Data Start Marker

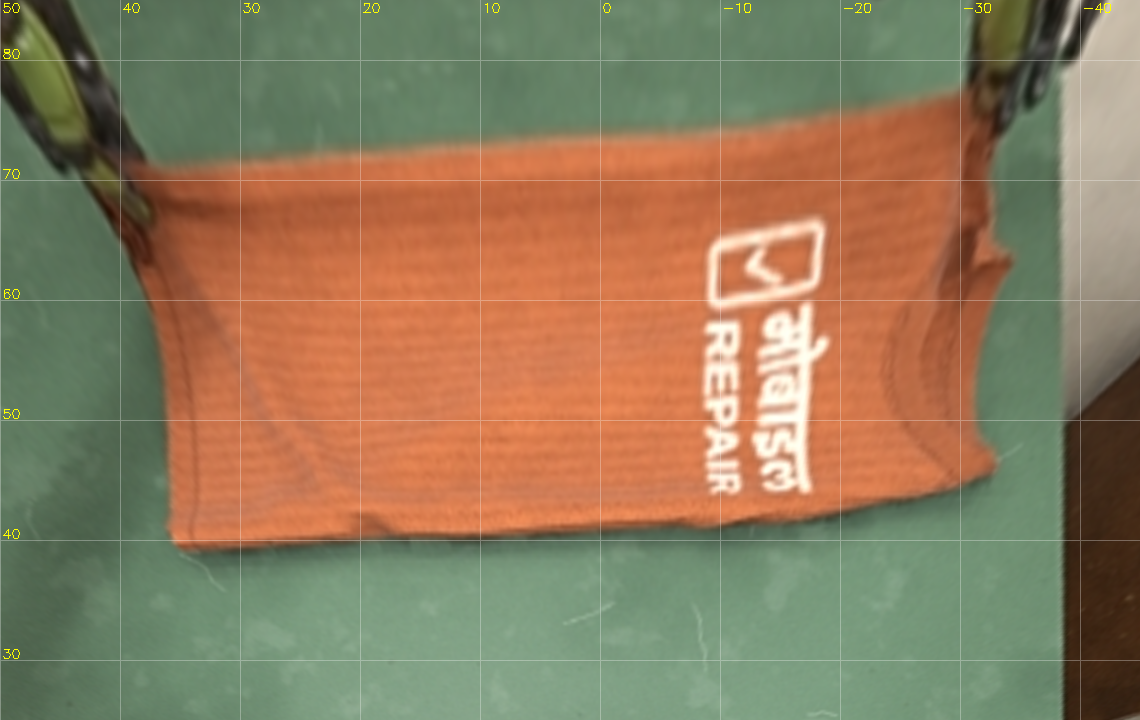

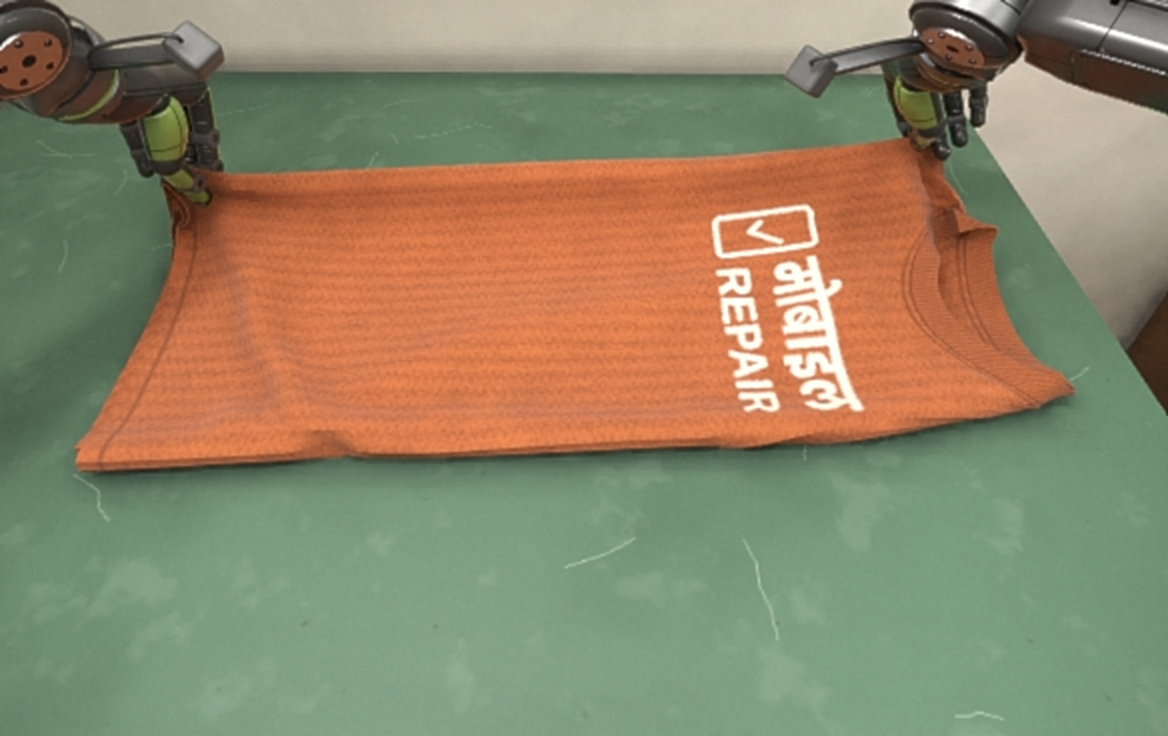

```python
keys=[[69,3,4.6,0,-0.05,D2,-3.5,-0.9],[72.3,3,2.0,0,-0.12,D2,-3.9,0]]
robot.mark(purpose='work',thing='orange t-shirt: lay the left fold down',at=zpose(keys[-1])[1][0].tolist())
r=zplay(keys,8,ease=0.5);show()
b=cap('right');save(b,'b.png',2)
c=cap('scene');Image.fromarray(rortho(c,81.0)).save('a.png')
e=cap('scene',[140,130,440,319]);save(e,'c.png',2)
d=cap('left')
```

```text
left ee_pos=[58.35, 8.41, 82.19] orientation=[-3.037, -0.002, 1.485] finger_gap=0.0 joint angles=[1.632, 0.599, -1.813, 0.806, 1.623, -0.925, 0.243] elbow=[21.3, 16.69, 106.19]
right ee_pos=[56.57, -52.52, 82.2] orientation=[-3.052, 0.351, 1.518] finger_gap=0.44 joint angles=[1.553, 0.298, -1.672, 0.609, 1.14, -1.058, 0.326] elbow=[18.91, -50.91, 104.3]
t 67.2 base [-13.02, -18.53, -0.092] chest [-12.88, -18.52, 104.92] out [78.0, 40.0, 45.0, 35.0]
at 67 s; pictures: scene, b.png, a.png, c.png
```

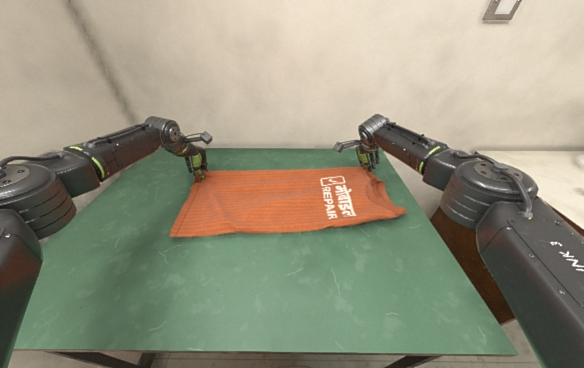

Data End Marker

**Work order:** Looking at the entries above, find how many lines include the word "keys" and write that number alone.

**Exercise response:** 3